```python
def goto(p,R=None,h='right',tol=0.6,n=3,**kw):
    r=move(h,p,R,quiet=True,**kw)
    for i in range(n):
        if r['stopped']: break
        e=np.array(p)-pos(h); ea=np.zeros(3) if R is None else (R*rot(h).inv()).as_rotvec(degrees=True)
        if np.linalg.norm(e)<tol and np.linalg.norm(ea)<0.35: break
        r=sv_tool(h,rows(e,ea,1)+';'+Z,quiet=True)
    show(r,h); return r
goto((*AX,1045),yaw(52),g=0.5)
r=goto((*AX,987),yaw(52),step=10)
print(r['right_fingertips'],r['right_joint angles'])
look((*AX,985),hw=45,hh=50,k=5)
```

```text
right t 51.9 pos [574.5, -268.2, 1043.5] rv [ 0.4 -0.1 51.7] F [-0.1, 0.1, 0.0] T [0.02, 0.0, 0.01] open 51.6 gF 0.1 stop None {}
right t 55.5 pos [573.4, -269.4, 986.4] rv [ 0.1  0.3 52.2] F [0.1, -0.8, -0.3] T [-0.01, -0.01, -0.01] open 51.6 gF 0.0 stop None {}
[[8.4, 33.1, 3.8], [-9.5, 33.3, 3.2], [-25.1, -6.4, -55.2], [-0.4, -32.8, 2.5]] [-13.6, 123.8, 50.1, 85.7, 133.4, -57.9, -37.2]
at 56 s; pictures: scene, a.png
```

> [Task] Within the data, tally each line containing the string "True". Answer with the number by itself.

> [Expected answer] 3